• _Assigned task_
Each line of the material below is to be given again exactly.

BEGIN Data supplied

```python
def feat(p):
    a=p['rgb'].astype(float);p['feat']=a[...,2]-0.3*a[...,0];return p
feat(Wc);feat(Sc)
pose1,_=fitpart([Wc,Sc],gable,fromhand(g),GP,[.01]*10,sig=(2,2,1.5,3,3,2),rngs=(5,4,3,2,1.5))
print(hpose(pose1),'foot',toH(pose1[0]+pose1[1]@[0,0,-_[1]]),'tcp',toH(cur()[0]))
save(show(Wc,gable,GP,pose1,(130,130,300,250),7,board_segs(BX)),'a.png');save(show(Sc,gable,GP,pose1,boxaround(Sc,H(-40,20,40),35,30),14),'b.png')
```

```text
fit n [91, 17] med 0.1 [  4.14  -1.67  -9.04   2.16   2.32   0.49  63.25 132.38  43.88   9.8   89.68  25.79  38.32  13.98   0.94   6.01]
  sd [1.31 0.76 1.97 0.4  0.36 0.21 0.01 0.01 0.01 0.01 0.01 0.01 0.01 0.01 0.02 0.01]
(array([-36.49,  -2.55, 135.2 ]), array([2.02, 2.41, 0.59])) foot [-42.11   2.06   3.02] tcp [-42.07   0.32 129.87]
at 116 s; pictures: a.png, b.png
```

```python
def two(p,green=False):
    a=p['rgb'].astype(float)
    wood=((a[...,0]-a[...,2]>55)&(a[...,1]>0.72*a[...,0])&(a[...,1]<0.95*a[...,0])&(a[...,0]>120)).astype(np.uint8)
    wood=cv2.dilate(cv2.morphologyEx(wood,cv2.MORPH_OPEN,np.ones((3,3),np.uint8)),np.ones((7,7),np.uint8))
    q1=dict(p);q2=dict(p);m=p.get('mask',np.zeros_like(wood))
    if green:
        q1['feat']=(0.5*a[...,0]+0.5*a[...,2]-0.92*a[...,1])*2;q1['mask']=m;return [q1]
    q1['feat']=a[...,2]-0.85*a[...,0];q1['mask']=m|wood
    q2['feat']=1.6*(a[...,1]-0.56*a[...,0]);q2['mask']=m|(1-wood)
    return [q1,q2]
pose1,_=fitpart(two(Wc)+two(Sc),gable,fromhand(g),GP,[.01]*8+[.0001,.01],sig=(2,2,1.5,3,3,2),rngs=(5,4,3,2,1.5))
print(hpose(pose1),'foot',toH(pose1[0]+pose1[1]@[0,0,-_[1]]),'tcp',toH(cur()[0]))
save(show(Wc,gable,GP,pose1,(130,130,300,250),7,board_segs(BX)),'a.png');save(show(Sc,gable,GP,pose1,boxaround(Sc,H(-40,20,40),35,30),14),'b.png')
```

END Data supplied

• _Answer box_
```python
def feat(p):
    a=p['rgb'].astype(float);p['feat']=a[...,2]-0.3*a[...,0];return p
feat(Wc);feat(Sc)
pose1,_=fitpart([Wc,Sc],gable,fromhand(g),GP,[.01]*10,sig=(2,2,1.5,3,3,2),rngs=(5,4,3,2,1.5))
print(hpose(pose1),'foot',toH(pose1[0]+pose1[1]@[0,0,-_[1]]),'tcp',toH(cur()[0]))
save(show(Wc,gable,GP,pose1,(130,130,300,250),7,board_segs(BX)),'a.png');save(show(Sc,gable,GP,pose1,boxaround(Sc,H(-40,20,40),35,30),14),'b.png')
```

```text
fit n [91, 17] med 0.1 [  4.14  -1.67  -9.04   2.16   2.32   0.49  63.25 132.38  43.88   9.8   89.68  25.79  38.32  13.98   0.94   6.01]
  sd [1.31 0.76 1.97 0.4  0.36 0.21 0.01 0.01 0.01 0.01 0.01 0.01 0.01 0.01 0.02 0.01]
(array([-36.49,  -2.55, 135.2 ]), array([2.02, 2.41, 0.59])) foot [-42.11   2.06   3.02] tcp [-42.07   0.32 129.87]
at 116 s; pictures: a.png, b.png
```

```python
def two(p,green=False):
    a=p['rgb'].astype(float)
    wood=((a[...,0]-a[...,2]>55)&(a[...,1]>0.72*a[...,0])&(a[...,1]<0.95*a[...,0])&(a[...,0]>120)).astype(np.uint8)
    wood=cv2.dilate(cv2.morphologyEx(wood,cv2.MORPH_OPEN,np.ones((3,3),np.uint8)),np.ones((7,7),np.uint8))
    q1=dict(p);q2=dict(p);m=p.get('mask',np.zeros_like(wood))
    if green:
        q1['feat']=(0.5*a[...,0]+0.5*a[...,2]-0.92*a[...,1])*2;q1['mask']=m;return [q1]
    q1['feat']=a[...,2]-0.85*a[...,0];q1['mask']=m|wood
    q2['feat']=1.6*(a[...,1]-0.56*a[...,0]);q2['mask']=m|(1-wood)
    return [q1,q2]
pose1,_=fitpart(two(Wc)+two(Sc),gable,fromhand(g),GP,[.01]*8+[.0001,.01],sig=(2,2,1.5,3,3,2),rngs=(5,4,3,2,1.5))
print(hpose(pose1),'foot',toH(pose1[0]+pose1[1]@[0,0,-_[1]]),'tcp',toH(cur()[0]))
save(show(Wc,gable,GP,pose1,(130,130,300,250),7,board_segs(BX)),'a.png');save(show(Sc,gable,GP,pose1,boxaround(Sc,H(-40,20,40),35,30),14),'b.png')
```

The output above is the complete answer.